Gregory XI is anointed as pope while the Hundred Years' War rages outside
When we left off, the papacy had been moved to the town of Avignon, near French territory, resulting in the perception that the popes were under the control of the French crown and a disastrous loss of prestige for the Church. The corruption caused by the need to raise funds for the establishment of the papal curia in Avignon and to offset the loss of income from the Papal States only lowered the opinions Europeans held of the organization responsible for the salvation of their souls. The cries for the papacy to return to Rome only grew louder as the 14th century ground on. The most direct call came from a young nun from Tuscany, Catherine of Siena (c. 1347-1380). Instead of locking herself away in the convent, Catherine very adeptly involved herself in the political world of 14th century Italy, claiming to have been inspired to do this by a vision of Christ. In 1346 the city of Florence decided to utilize her talents to persuade Pope Gregory XI (1370-1378) to move the papacy back to Rome. In 1377, Pope Gregory, in order to avoid a further decline in prestige, returned to Rome. Unfortunately, the city had experienced further decline during the decades that the popes had been absent. The loss of commerce associated with pilgrimages and the business generated by the presence of the great households of the cardinals had a disastrous effect upon the economy of the city. Now that the papacy was back in Rome, the citizens of Rome were determined to keep it there.

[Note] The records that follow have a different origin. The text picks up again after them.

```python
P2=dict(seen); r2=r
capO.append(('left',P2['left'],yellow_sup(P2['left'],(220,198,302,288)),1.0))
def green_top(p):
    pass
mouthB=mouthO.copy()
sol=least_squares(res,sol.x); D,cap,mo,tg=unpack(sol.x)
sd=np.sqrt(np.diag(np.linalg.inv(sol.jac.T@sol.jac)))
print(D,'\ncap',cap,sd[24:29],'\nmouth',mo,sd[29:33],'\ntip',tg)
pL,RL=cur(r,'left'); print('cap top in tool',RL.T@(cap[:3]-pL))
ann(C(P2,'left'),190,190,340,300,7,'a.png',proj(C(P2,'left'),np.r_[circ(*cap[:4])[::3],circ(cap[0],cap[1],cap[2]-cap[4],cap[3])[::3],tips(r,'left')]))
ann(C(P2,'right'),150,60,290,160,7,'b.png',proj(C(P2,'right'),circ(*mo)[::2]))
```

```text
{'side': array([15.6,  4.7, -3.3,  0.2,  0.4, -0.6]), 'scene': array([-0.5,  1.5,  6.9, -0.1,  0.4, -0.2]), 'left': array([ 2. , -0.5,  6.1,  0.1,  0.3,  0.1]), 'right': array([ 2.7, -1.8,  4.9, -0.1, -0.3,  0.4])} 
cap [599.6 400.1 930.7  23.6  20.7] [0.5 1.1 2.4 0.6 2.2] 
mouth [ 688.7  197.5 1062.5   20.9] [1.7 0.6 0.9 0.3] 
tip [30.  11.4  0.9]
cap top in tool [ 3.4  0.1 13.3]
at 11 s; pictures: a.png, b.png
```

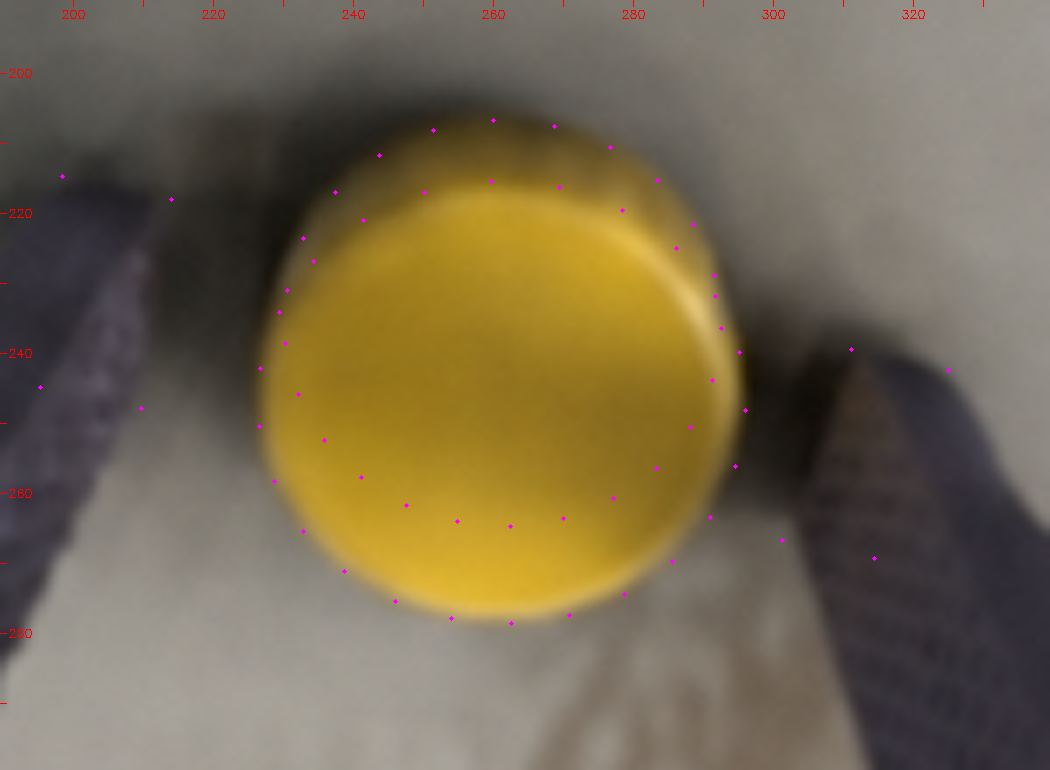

Catherine of Siena persuades Gregory XI to return the papacy to Rome
Gregory XI died in 1378, less than a year after returning to Rome. The cardinals met, as usual, in conclave to elect a new pope. However, this was the first time they had met in Rome since 1305. This time they were at the mercy of the citizens of Rome. The Romans were afraid that the cardinals, most of whom were French, would elect another Frenchman, as they had done in 1305, and the papacy would move back to Avignon. They made it very clear to the cardinals that they would not leave the city alive if the next pope was not either a Roman or an Italian (no pressure). The cardinals took the threat very seriously (a very wise decision), and elected the archbishop of Bari, who took the name Urban VI (1378-1389). In order to secure a future Italian succession to the papacy, Urban VI immediately began the process of packing the college of cardinals with enough new Italian cardinals to negate the French majority. The French cardinals, fearing the Roman population, left Rome as soon as they possibly could. Once they were clear of Rome, they declared that the election of Urban VI was illegitimate because they had been forced to elect an Italian under a threat of death. They wasted no time in holding a second conclave, where they elected one of their own as pope. This Frenchman took the name Clement VII (1378-1394) and returned to Avignon. There were now two popes; Urban VI in Rome and Clement VII in Avignon. This situation is called the Great Schism of the Western Church, and would last until 1417 (almost 40 years!).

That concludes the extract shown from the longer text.